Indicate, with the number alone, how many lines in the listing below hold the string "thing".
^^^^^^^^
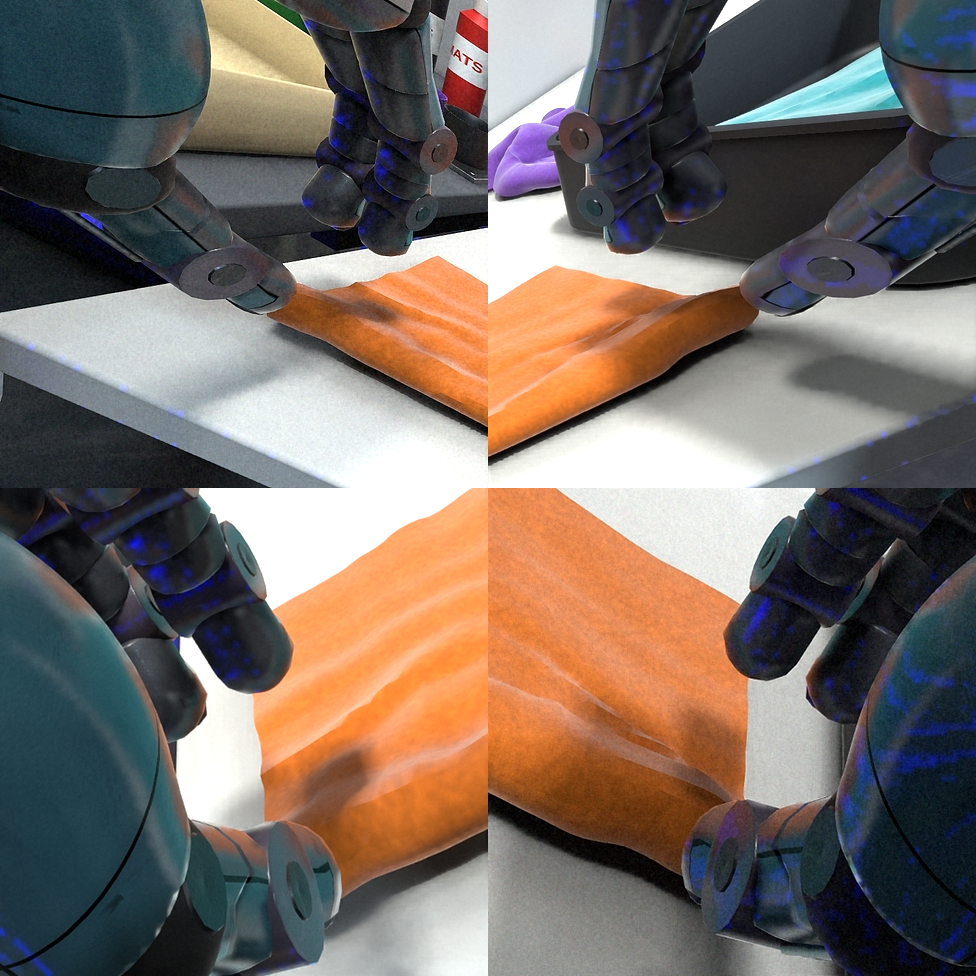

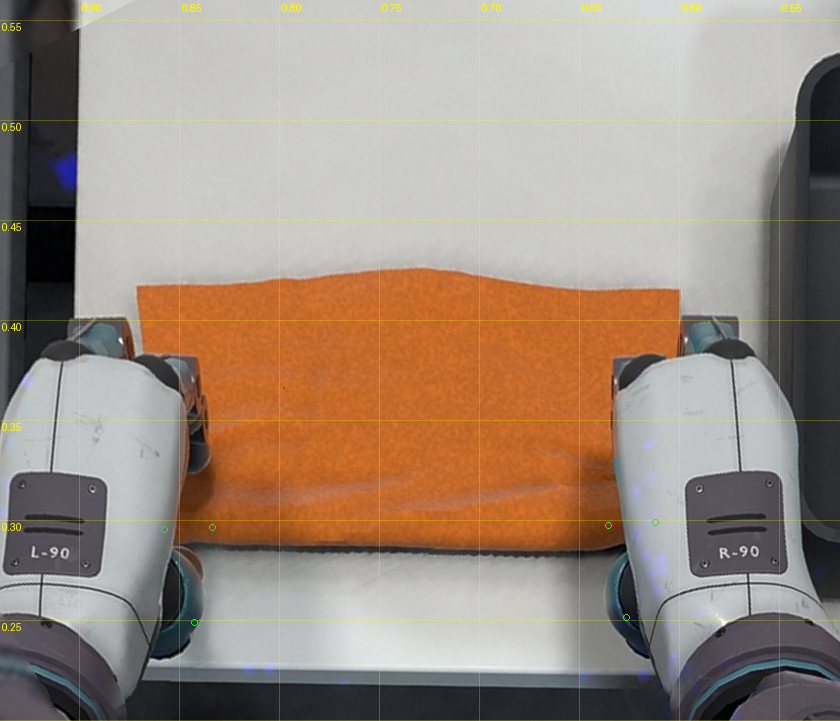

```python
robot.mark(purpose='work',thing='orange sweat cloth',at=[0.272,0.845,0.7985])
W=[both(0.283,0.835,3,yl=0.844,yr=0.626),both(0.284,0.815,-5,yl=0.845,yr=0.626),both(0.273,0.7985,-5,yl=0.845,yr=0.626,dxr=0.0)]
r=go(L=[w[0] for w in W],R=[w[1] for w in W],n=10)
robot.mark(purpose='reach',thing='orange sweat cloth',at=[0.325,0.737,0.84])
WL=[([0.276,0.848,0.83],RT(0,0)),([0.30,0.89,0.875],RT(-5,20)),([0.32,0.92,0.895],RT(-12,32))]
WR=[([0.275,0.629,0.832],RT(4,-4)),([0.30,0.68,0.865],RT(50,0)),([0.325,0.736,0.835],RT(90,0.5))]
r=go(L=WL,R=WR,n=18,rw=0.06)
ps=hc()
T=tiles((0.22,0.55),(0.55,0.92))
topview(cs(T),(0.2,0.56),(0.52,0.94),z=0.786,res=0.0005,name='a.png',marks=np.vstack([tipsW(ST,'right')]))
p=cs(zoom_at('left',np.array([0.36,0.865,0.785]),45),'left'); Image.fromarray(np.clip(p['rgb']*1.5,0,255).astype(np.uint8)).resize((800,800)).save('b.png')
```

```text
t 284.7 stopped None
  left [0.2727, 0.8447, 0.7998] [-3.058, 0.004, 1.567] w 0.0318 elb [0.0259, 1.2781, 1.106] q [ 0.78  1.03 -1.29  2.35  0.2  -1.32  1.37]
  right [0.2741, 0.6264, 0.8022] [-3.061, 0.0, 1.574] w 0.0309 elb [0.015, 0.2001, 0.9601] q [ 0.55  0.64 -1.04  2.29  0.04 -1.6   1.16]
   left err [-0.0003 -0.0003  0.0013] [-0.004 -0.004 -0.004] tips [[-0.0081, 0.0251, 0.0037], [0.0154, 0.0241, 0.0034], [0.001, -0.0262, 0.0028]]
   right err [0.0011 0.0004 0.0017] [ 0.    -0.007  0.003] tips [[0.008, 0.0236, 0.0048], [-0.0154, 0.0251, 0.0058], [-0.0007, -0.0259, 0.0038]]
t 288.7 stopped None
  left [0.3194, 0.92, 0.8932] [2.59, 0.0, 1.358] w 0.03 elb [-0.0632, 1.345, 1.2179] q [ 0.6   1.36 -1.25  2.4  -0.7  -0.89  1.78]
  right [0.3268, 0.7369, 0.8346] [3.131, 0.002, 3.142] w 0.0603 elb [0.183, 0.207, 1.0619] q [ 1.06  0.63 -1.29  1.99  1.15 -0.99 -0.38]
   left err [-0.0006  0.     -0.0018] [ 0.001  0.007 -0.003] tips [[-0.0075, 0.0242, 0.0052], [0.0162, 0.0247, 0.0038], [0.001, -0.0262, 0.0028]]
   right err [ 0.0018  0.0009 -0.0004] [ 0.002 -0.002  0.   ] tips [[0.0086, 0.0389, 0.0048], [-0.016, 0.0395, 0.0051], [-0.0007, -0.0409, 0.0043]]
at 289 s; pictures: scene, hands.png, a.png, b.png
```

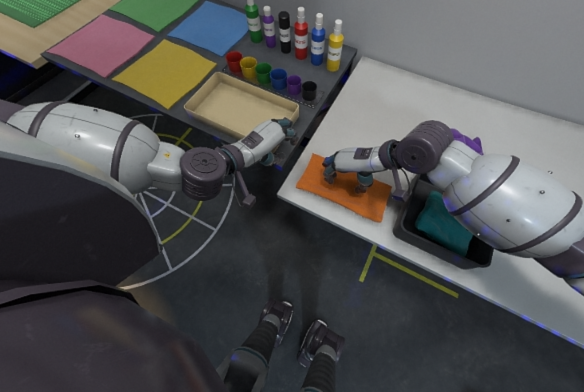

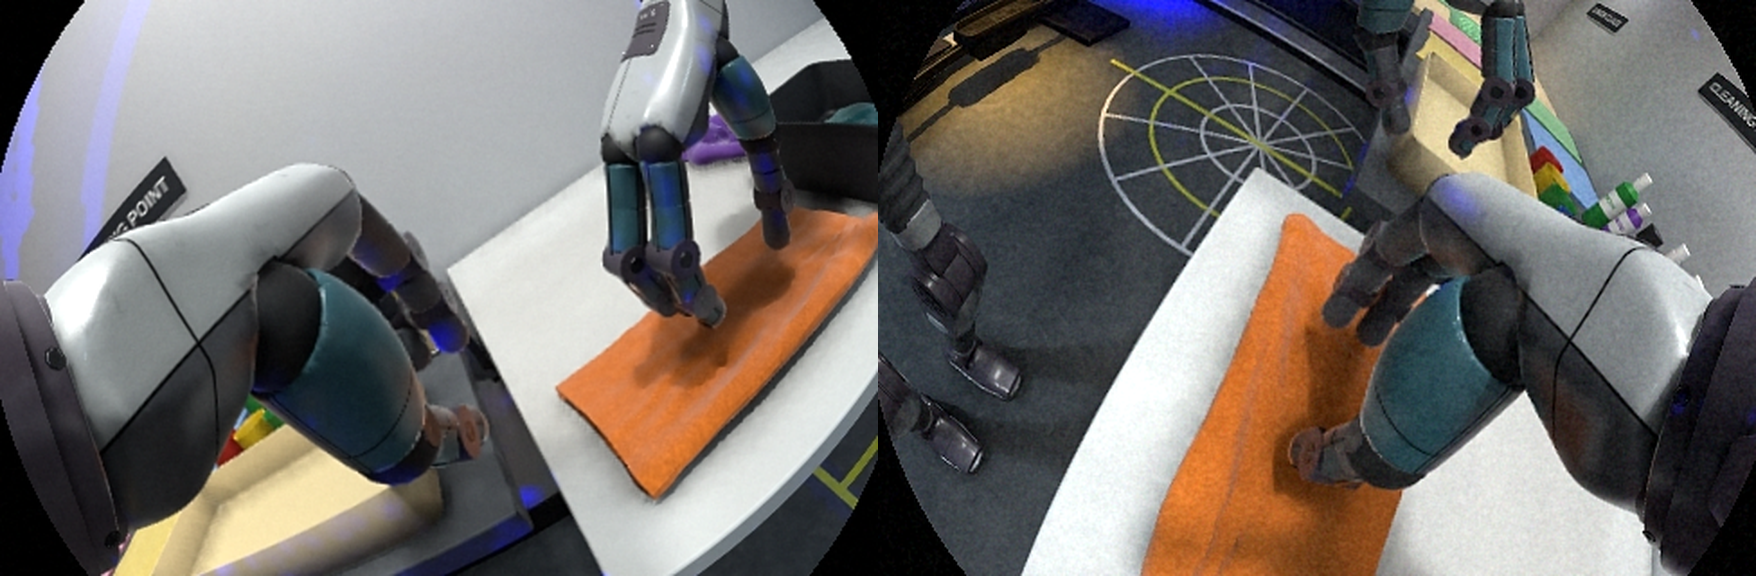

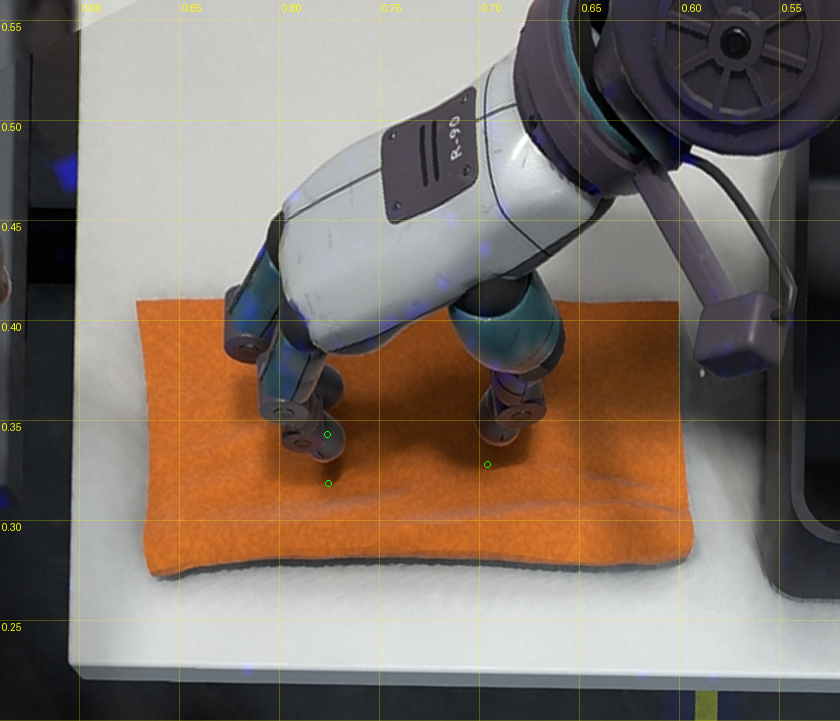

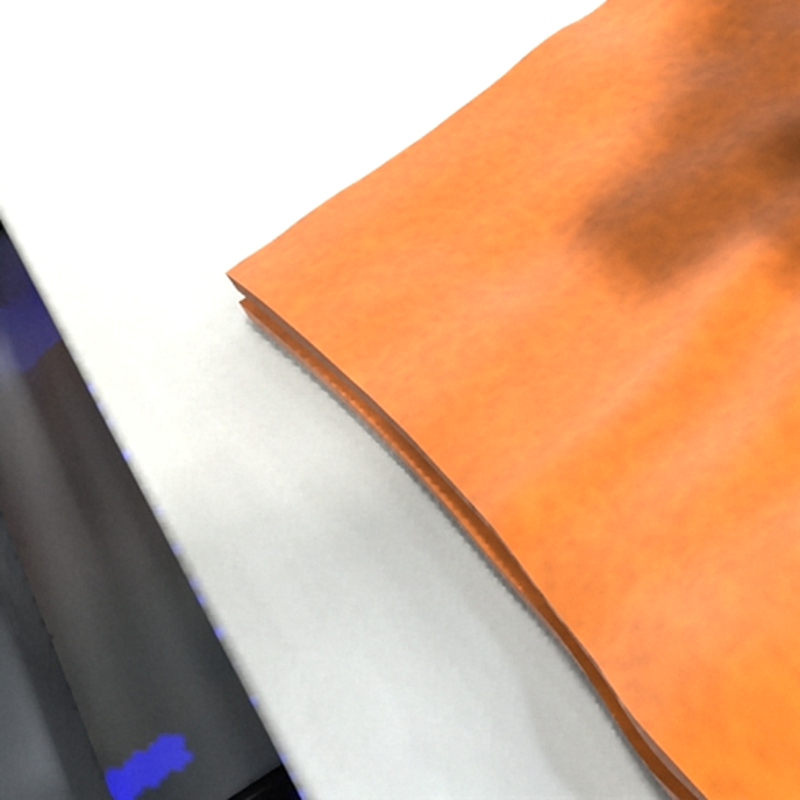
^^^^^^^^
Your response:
2